La confiance en soi varie d’un individu à l’autre, mais pourquoi ?

Santé mentale : de quoi la confiance en soi dépend-elle ?

En France, on estime qu’une personne sur cinq a souffert ou souffrira d’un ou plusieurs épisodes de dépression au cours de sa vie. Le coût humain – et économique – de cette maladie est considérable, ce qui explique que sa prise en charge soit l’une des priorités du gouvernement.

Les recherches scientifiques ont démontré que l’estime de soi est un facteur clef dans l’émergence des troubles mentaux, en particulier ceux de nature anxieuse et dépressive.
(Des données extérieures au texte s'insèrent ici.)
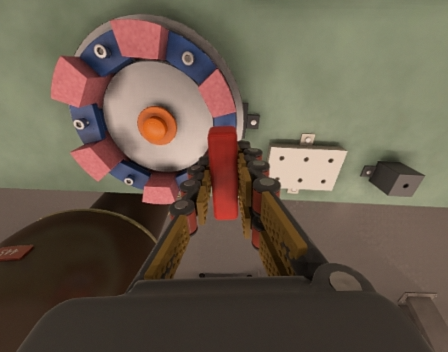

Mieux comprendre comment l’estime de soi et la confiance en nos capacités s’établissent et se maintiennent au cours de la vie pourrait permettre de mieux prendre en charge certains de ces troubles.

Aujourd’hui encore, les mécanismes cognitifs et cérébraux qui sous-tendent l’estime de soi ou mènent à son altération demeurent mal connus. Avant de pouvoir les élucider, il faut d’abord répondre à plusieurs questions : à quel niveaux s’exprime la confiance ? Pourquoi est-elle si variable d’un individu à l’autre ? Existe-t-il des « profils psychiatriques » liés à l’estime de soi ?

Situés à l’intersection des neurosciences, de la modélisation mathématique et de la psychiatrie, nos travaux de recherche ambitionnent de répondre à ces questions, afin de mieux comprendre cet aspect critique de la cognition humaine.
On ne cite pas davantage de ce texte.